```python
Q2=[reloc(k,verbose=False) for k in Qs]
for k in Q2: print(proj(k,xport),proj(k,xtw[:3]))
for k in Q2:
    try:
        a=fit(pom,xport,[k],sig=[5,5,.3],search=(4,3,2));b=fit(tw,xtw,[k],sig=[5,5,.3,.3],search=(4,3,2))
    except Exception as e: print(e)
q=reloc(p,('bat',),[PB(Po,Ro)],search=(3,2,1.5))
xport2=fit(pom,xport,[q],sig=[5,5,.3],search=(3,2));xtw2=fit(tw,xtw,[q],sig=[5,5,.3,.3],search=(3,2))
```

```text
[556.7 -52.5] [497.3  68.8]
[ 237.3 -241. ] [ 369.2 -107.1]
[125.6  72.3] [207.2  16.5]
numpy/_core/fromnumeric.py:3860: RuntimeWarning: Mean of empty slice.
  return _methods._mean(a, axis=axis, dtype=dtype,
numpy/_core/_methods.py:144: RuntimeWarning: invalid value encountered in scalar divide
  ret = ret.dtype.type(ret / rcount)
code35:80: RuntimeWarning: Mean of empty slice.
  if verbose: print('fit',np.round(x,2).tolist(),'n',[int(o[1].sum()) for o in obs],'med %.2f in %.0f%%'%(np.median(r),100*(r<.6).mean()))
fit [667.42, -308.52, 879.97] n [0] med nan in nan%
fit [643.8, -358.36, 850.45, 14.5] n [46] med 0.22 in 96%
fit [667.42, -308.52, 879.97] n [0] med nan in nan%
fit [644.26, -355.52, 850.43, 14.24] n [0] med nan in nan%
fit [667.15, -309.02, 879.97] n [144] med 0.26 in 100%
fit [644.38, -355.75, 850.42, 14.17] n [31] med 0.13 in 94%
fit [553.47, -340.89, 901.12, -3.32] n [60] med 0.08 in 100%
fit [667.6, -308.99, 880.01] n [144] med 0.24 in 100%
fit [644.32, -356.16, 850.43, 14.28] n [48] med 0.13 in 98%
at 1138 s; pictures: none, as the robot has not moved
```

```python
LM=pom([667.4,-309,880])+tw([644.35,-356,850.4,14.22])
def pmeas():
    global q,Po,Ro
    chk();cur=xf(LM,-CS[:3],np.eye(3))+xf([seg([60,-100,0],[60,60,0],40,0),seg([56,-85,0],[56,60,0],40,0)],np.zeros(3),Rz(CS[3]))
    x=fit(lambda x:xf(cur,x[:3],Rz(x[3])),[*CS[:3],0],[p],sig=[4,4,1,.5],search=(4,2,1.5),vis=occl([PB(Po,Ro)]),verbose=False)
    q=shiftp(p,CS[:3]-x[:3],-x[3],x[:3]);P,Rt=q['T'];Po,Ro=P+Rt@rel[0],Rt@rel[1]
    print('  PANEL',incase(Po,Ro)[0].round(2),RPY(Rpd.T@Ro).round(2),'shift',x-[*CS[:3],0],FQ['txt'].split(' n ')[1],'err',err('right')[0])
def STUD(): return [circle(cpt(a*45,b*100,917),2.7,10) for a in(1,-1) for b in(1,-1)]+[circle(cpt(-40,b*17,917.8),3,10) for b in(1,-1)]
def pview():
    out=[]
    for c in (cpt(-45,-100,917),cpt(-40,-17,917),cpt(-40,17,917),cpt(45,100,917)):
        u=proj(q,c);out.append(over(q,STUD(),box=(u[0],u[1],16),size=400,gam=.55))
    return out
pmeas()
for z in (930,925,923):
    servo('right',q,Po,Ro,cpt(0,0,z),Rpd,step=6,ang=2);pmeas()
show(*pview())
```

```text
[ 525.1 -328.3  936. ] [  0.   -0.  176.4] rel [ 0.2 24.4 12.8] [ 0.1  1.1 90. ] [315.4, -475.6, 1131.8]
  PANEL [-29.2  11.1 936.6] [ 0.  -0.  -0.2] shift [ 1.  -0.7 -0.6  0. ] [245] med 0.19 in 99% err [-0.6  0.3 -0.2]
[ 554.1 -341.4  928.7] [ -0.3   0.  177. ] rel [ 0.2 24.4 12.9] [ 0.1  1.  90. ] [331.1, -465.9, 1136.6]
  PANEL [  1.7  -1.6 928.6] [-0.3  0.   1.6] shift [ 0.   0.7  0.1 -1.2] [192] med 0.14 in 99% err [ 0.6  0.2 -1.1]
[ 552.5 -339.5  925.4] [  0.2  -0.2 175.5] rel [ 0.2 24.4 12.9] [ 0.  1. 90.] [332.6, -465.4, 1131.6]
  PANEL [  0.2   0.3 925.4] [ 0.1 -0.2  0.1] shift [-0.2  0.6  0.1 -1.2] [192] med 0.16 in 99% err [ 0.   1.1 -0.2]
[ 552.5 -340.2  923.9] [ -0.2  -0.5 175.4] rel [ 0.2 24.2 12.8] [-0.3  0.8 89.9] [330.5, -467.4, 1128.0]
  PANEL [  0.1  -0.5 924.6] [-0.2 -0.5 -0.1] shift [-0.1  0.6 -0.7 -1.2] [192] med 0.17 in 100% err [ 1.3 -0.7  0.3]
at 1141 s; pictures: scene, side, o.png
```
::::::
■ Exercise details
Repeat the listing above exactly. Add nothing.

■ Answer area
```python
Q2=[reloc(k,verbose=False) for k in Qs]
for k in Q2: print(proj(k,xport),proj(k,xtw[:3]))
for k in Q2:
    try:
        a=fit(pom,xport,[k],sig=[5,5,.3],search=(4,3,2));b=fit(tw,xtw,[k],sig=[5,5,.3,.3],search=(4,3,2))
    except Exception as e: print(e)
q=reloc(p,('bat',),[PB(Po,Ro)],search=(3,2,1.5))
xport2=fit(pom,xport,[q],sig=[5,5,.3],search=(3,2));xtw2=fit(tw,xtw,[q],sig=[5,5,.3,.3],search=(3,2))
```

```text
[556.7 -52.5] [497.3  68.8]
[ 237.3 -241. ] [ 369.2 -107.1]
[125.6  72.3] [207.2  16.5]
numpy/_core/fromnumeric.py:3860: RuntimeWarning: Mean of empty slice.
  return _methods._mean(a, axis=axis, dtype=dtype,
numpy/_core/_methods.py:144: RuntimeWarning: invalid value encountered in scalar divide
  ret = ret.dtype.type(ret / rcount)
code35:80: RuntimeWarning: Mean of empty slice.
  if verbose: print('fit',np.round(x,2).tolist(),'n',[int(o[1].sum()) for o in obs],'med %.2f in %.0f%%'%(np.median(r),100*(r<.6).mean()))
fit [667.42, -308.52, 879.97] n [0] med nan in nan%
fit [643.8, -358.36, 850.45, 14.5] n [46] med 0.22 in 96%
fit [667.42, -308.52, 879.97] n [0] med nan in nan%
fit [644.26, -355.52, 850.43, 14.24] n [0] med nan in nan%
fit [667.15, -309.02, 879.97] n [144] med 0.26 in 100%
fit [644.38, -355.75, 850.42, 14.17] n [31] med 0.13 in 94%
fit [553.47, -340.89, 901.12, -3.32] n [60] med 0.08 in 100%
fit [667.6, -308.99, 880.01] n [144] med 0.24 in 100%
fit [644.32, -356.16, 850.43, 14.28] n [48] med 0.13 in 98%
at 1138 s; pictures: none, as the robot has not moved
```

```python
LM=pom([667.4,-309,880])+tw([644.35,-356,850.4,14.22])
def pmeas():
    global q,Po,Ro
    chk();cur=xf(LM,-CS[:3],np.eye(3))+xf([seg([60,-100,0],[60,60,0],40,0),seg([56,-85,0],[56,60,0],40,0)],np.zeros(3),Rz(CS[3]))
    x=fit(lambda x:xf(cur,x[:3],Rz(x[3])),[*CS[:3],0],[p],sig=[4,4,1,.5],search=(4,2,1.5),vis=occl([PB(Po,Ro)]),verbose=False)
    q=shiftp(p,CS[:3]-x[:3],-x[3],x[:3]);P,Rt=q['T'];Po,Ro=P+Rt@rel[0],Rt@rel[1]
    print('  PANEL',incase(Po,Ro)[0].round(2),RPY(Rpd.T@Ro).round(2),'shift',x-[*CS[:3],0],FQ['txt'].split(' n ')[1],'err',err('right')[0])
def STUD(): return [circle(cpt(a*45,b*100,917),2.7,10) for a in(1,-1) for b in(1,-1)]+[circle(cpt(-40,b*17,917.8),3,10) for b in(1,-1)]
def pview():
    out=[]
    for c in (cpt(-45,-100,917),cpt(-40,-17,917),cpt(-40,17,917),cpt(45,100,917)):
        u=proj(q,c);out.append(over(q,STUD(),box=(u[0],u[1],16),size=400,gam=.55))
    return out
pmeas()
for z in (930,925,923):
    servo('right',q,Po,Ro,cpt(0,0,z),Rpd,step=6,ang=2);pmeas()
show(*pview())
```

```text
[ 525.1 -328.3  936. ] [  0.   -0.  176.4] rel [ 0.2 24.4 12.8] [ 0.1  1.1 90. ] [315.4, -475.6, 1131.8]
  PANEL [-29.2  11.1 936.6] [ 0.  -0.  -0.2] shift [ 1.  -0.7 -0.6  0. ] [245] med 0.19 in 99% err [-0.6  0.3 -0.2]
[ 554.1 -341.4  928.7] [ -0.3   0.  177. ] rel [ 0.2 24.4 12.9] [ 0.1  1.  90. ] [331.1, -465.9, 1136.6]
  PANEL [  1.7  -1.6 928.6] [-0.3  0.   1.6] shift [ 0.   0.7  0.1 -1.2] [192] med 0.14 in 99% err [ 0.6  0.2 -1.1]
[ 552.5 -339.5  925.4] [  0.2  -0.2 175.5] rel [ 0.2 24.4 12.9] [ 0.  1. 90.] [332.6, -465.4, 1131.6]
  PANEL [  0.2   0.3 925.4] [ 0.1 -0.2  0.1] shift [-0.2  0.6  0.1 -1.2] [192] med 0.16 in 99% err [ 0.   1.1 -0.2]
[ 552.5 -340.2  923.9] [ -0.2  -0.5 175.4] rel [ 0.2 24.2 12.8] [-0.3  0.8 89.9] [330.5, -467.4, 1128.0]
  PANEL [  0.1  -0.5 924.6] [-0.2 -0.5 -0.1] shift [-0.1  0.6 -0.7 -1.2] [192] med 0.17 in 100% err [ 1.3 -0.7  0.3]
at 1141 s; pictures: scene, side, o.png
```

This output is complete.